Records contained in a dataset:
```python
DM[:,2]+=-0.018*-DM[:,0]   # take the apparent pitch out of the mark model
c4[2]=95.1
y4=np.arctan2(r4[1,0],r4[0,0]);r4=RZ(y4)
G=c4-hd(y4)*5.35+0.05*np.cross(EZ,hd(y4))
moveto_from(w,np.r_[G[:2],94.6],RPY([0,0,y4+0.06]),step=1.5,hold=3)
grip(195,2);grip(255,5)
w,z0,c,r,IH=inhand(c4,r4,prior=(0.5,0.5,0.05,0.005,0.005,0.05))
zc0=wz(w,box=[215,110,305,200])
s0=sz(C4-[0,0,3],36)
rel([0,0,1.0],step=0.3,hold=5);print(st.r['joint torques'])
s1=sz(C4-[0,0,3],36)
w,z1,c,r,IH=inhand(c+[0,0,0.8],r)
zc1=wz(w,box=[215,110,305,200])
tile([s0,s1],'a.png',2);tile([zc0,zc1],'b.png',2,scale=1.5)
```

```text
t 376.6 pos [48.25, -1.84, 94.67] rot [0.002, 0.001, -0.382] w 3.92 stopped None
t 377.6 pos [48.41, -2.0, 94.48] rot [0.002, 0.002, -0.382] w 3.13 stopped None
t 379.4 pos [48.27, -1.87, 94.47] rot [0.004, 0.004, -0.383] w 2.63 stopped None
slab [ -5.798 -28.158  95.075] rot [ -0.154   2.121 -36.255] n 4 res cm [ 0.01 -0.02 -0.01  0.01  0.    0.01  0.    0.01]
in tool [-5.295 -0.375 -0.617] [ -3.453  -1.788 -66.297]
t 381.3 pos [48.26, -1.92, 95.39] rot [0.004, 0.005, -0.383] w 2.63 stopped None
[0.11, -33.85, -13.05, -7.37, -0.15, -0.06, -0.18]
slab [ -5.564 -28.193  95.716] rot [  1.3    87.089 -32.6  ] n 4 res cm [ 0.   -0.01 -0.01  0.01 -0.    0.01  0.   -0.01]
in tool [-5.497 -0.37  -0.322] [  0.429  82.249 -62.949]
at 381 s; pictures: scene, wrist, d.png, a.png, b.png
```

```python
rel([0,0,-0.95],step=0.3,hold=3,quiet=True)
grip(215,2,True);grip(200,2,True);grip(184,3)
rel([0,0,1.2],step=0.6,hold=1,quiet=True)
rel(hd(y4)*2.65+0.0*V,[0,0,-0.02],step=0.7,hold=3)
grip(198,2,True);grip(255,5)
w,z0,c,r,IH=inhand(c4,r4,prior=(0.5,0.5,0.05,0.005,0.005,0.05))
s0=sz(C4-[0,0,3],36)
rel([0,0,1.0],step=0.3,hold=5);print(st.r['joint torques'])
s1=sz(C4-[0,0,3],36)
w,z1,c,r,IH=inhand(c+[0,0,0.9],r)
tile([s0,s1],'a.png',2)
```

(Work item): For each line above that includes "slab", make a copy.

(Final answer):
slab [ -5.798 -28.158  95.075] rot [ -0.154   2.121 -36.255] n 4 res cm [ 0.01 -0.02 -0.01  0.01  0.    0.01  0.    0.01]
slab [ -5.564 -28.193  95.716] rot [  1.3    87.089 -32.6  ] n 4 res cm [ 0.   -0.01 -0.01  0.01 -0.    0.01  0.   -0.01]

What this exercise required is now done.